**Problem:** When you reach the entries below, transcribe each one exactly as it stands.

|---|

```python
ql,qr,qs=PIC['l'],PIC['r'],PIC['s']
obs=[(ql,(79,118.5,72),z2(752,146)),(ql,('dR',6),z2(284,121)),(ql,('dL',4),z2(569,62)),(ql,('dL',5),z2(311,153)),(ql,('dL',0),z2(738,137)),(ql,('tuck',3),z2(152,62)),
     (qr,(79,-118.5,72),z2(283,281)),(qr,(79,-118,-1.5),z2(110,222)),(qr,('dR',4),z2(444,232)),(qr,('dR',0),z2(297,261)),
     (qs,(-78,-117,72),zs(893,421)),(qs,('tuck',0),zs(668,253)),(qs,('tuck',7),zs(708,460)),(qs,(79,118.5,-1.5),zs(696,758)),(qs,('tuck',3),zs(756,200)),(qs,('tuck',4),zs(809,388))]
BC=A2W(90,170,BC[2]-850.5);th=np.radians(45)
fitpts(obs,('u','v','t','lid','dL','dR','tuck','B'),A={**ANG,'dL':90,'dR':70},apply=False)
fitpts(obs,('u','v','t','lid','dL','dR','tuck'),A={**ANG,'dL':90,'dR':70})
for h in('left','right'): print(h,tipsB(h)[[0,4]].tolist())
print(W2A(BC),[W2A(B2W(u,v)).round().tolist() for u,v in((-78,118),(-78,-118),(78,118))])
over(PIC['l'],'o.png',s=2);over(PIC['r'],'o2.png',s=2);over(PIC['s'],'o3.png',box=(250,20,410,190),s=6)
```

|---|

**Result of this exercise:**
```python
ql,qr,qs=PIC['l'],PIC['r'],PIC['s']
obs=[(ql,(79,118.5,72),z2(752,146)),(ql,('dR',6),z2(284,121)),(ql,('dL',4),z2(569,62)),(ql,('dL',5),z2(311,153)),(ql,('dL',0),z2(738,137)),(ql,('tuck',3),z2(152,62)),
     (qr,(79,-118.5,72),z2(283,281)),(qr,(79,-118,-1.5),z2(110,222)),(qr,('dR',4),z2(444,232)),(qr,('dR',0),z2(297,261)),
     (qs,(-78,-117,72),zs(893,421)),(qs,('tuck',0),zs(668,253)),(qs,('tuck',7),zs(708,460)),(qs,(79,118.5,-1.5),zs(696,758)),(qs,('tuck',3),zs(756,200)),(qs,('tuck',4),zs(809,388))]
BC=A2W(90,170,BC[2]-850.5);th=np.radians(45)
fitpts(obs,('u','v','t','lid','dL','dR','tuck','B'),A={**ANG,'dL':90,'dR':70},apply=False)
fitpts(obs,('u','v','t','lid','dL','dR','tuck'),A={**ANG,'dL':90,'dR':70})
for h in('left','right'): print(h,tipsB(h)[[0,4]].tolist())
print(W2A(BC),[W2A(B2W(u,v)).round().tolist() for u,v in((-78,118),(-78,-118),(78,118))])
over(PIC['l'],'o.png',s=2);over(PIC['r'],'o2.png',s=2);over(PIC['s'],'o3.png',box=(250,20,410,190),s=6)
```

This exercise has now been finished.